The law then (as now I think) is that it’s the owner of the property, rather than the person who discovers the treasure, who is the rightful owner of buried wealth, though I think in our law, once it reaches a certain depth, all buried treasure becomes Commonwealth property. If only I had know this, my parents’ back yard might have been saved a lot of trauma. On the other hand, Newtown would probably not enjoy the wonderful underground rail system that it has in place today either.
In Jesus’ story, at any rate, there’s no such clause in operation. The treasure belongs to the owner. And so this worker, who accidentally stumbles across this unexpected bounty, starts scheming as to how he can buy the field, and so become the owner, not only of the field but of its subterranean contents.
Jesus tells them another parable:
“The kingdom of heaven is like a merchant in search of fine pearls, who, on finding one pearl of great value, went and sold all that he had and bought it.”
Now I know nothing about pearls. I’m rather uncultured (and I think that joke is part of the original parable). I don’t know if pearls are valued today as they once were.
Legend has it that Caesar gave Brutus’ mother a pearl worth six million sesterces! (and no doubt lived to regret it). Cleopatra was supposed to have a pearl worth 100 million sesterces!
Certain pearls were evidently worth a lot to certain persons in the first century. You’d sell everything you had in order to get the right one! That doesn’t make much sense to me, but then again I’m not an addict.
The Kingdom of Heaven is like a heroin addict, who sells everything he has (and everything his family and friends have) in order to get a hit.
That works! The Kingdom of Heaven costs! That’s a large part of the thrust of these parables, isn‘t it. The Kingdom of Heaven will cost us. ‘Grace might be free’ as Dietrich Bonhoeffer put it, ‘but that doesn’t mean it’s cheap!’
And the other side of that of course is that, despite all our efforts, our achievements in Christian ministry may well seem to us to be miniscule.
15 years of hard work, and all we’ve got to show for it is this damn mustard seed!
Where are the results? Hidden! Like yeast that’s hidden somewhere in the dough! Oh yeah, the Kingdom of God is doing its work, you can be sure, but don’t put a timeline on exactly how long you think it’s going to take before you see tangible results!
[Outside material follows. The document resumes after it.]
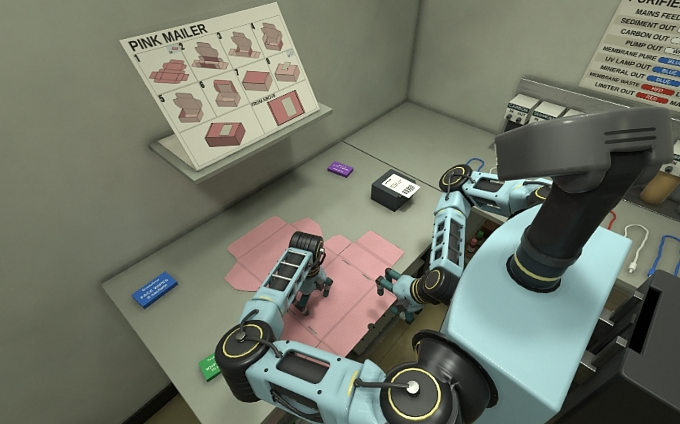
One day … you’ll be able to put that magnificent pearl around your neck! One day you’ll be able to cash in your treasure! One day you’ll see how that mysterious and invisible yeast has transformed the whole enormous lump. One day … that tiny seed will become a huge oversized bush full of galas! (now there’s a powerful image for the church).
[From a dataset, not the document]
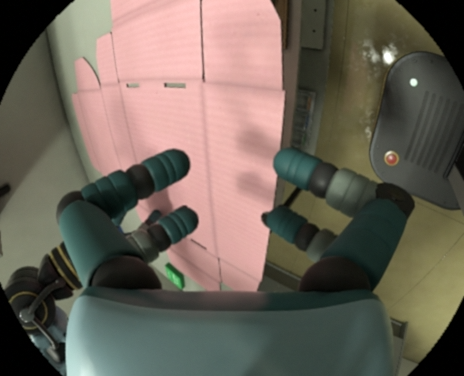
In the meantime, we pay the price, we give up everything we have, we hang on to the mustard seed, and we keep on kneading, because we believe that one day … the Kingdom!
Well … what do you think?
Was it worth getting off at the MacDonaldtown Parables? Did you perceive anything new in them today? Quite possibly not. That’s OK. Jesus said,
“Every scribe who has been trained for the kingdom of heaven is like a master of a house, who brings out of his treasure what is new and what is old.”
God knows that we need fresh insight into the Scriptures and into our world, but it doesn’t hurt to be reminded of the old truths either. The godly scribe needs treasures that are new and old.
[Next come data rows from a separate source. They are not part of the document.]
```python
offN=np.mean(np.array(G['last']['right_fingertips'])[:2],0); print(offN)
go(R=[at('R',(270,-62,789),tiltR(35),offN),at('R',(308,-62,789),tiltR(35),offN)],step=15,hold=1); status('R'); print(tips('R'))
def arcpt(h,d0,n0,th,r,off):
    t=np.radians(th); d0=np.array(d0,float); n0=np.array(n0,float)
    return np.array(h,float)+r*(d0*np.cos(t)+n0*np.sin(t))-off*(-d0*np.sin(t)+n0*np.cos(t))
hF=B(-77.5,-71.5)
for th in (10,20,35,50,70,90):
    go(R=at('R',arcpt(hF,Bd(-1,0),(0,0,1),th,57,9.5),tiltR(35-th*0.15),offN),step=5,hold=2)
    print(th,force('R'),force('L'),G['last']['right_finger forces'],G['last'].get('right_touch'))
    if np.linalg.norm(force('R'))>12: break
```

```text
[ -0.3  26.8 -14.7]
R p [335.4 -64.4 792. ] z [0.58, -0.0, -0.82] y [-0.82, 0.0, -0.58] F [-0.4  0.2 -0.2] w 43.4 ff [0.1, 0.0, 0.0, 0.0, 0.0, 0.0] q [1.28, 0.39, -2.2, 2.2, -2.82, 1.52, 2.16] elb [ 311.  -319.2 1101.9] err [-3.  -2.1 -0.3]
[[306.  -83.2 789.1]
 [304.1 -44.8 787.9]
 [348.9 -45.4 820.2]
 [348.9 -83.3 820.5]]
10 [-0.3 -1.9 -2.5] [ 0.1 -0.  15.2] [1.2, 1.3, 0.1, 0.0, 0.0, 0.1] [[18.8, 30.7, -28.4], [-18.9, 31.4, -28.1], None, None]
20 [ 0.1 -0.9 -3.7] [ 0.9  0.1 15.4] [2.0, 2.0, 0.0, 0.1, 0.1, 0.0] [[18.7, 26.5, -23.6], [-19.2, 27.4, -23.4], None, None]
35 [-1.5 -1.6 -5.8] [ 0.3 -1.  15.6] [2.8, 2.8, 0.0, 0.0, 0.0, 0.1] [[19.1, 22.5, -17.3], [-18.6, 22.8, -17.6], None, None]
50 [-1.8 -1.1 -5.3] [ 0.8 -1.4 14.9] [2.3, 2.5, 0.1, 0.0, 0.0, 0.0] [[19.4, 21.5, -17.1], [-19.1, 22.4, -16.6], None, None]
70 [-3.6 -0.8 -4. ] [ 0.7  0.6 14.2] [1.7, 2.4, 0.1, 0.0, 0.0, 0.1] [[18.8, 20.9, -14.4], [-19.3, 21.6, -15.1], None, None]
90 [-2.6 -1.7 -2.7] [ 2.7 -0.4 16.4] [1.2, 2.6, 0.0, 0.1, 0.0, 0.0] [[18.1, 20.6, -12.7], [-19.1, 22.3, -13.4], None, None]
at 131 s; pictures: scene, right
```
We need fresh insight. We need fresh perspectives on life and ministry, but we need too the old, old story, and we need to keep being reminded of the fundamental truths - that following Jesus is going to cost us all that we have, and that we can never count on seeing tangible results for our efforts. Yet we can be confident that our work is having its effect, and as sure as there’s a gala for every mustard tree, we can be sure … that one day … the Kingdom.